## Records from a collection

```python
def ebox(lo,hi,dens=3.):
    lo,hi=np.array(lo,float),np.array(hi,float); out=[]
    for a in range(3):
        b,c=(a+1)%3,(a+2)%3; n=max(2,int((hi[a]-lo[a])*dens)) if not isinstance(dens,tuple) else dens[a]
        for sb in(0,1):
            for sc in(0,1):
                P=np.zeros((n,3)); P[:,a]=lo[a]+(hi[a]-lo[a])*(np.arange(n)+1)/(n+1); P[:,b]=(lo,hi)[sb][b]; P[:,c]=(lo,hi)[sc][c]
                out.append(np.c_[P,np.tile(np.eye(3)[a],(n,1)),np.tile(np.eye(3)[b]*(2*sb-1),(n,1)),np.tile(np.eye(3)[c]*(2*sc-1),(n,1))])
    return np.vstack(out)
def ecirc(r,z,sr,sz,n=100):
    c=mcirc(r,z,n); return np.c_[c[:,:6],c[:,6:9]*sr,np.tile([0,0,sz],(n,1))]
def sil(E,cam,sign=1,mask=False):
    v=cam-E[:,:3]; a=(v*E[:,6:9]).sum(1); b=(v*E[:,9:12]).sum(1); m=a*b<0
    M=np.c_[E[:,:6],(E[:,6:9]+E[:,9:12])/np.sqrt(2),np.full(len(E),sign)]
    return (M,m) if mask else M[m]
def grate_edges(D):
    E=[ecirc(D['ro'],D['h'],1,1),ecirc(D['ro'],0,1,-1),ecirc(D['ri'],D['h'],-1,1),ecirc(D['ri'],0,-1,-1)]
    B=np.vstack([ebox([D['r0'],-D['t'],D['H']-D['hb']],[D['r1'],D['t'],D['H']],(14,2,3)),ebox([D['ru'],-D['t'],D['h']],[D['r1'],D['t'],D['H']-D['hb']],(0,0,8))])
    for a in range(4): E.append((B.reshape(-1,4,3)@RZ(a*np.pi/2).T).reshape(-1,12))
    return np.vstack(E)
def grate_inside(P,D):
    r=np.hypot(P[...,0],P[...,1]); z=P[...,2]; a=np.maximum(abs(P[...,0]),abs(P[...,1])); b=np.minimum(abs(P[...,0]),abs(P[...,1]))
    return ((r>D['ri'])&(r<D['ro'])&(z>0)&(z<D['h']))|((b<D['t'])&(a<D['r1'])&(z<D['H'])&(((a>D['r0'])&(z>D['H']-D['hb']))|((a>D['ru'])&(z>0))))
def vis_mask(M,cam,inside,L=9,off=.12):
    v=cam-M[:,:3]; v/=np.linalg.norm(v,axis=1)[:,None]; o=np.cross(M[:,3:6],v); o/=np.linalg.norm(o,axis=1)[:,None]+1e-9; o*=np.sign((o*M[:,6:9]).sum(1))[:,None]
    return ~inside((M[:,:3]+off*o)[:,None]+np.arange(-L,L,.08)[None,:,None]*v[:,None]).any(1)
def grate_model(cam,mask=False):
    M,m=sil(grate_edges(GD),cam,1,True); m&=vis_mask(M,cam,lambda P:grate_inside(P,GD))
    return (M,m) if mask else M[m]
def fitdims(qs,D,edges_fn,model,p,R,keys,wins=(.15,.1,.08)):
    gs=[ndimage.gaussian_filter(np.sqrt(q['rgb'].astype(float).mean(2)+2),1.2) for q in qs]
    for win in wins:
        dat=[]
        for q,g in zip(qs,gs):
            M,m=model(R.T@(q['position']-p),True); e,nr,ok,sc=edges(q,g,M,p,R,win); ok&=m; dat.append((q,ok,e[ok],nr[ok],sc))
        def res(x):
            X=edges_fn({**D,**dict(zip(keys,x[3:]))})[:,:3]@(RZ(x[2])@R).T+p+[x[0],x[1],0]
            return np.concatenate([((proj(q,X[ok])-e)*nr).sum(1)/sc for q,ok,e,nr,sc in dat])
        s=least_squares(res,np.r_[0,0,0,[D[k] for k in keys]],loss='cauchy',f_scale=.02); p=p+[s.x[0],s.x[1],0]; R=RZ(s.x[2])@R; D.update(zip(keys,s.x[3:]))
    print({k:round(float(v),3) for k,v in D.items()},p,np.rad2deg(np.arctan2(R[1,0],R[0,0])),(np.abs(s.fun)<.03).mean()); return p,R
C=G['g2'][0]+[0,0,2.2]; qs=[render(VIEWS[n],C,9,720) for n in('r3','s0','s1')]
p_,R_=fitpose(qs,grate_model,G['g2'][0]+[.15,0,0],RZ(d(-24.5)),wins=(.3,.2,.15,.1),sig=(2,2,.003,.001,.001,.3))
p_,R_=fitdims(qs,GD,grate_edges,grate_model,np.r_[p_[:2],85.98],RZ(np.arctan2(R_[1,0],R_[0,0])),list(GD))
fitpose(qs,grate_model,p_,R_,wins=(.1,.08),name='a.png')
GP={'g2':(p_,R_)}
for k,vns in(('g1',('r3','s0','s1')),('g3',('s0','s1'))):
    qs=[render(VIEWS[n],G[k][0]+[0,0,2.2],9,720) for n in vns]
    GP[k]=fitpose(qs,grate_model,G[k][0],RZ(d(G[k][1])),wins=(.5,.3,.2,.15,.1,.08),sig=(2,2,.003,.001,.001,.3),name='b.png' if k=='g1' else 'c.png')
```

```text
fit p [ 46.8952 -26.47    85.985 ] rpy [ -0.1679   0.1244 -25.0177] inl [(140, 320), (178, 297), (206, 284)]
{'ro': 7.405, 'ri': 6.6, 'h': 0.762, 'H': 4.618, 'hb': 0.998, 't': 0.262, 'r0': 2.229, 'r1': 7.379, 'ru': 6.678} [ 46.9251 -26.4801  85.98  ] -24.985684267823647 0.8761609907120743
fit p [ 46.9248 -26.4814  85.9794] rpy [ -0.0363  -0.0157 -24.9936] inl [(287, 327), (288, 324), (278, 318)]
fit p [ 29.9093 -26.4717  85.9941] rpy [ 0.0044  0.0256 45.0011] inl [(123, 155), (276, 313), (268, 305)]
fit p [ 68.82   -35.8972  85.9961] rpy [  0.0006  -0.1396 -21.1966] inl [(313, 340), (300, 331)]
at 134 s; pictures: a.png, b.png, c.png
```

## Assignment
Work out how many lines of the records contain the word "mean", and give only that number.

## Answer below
2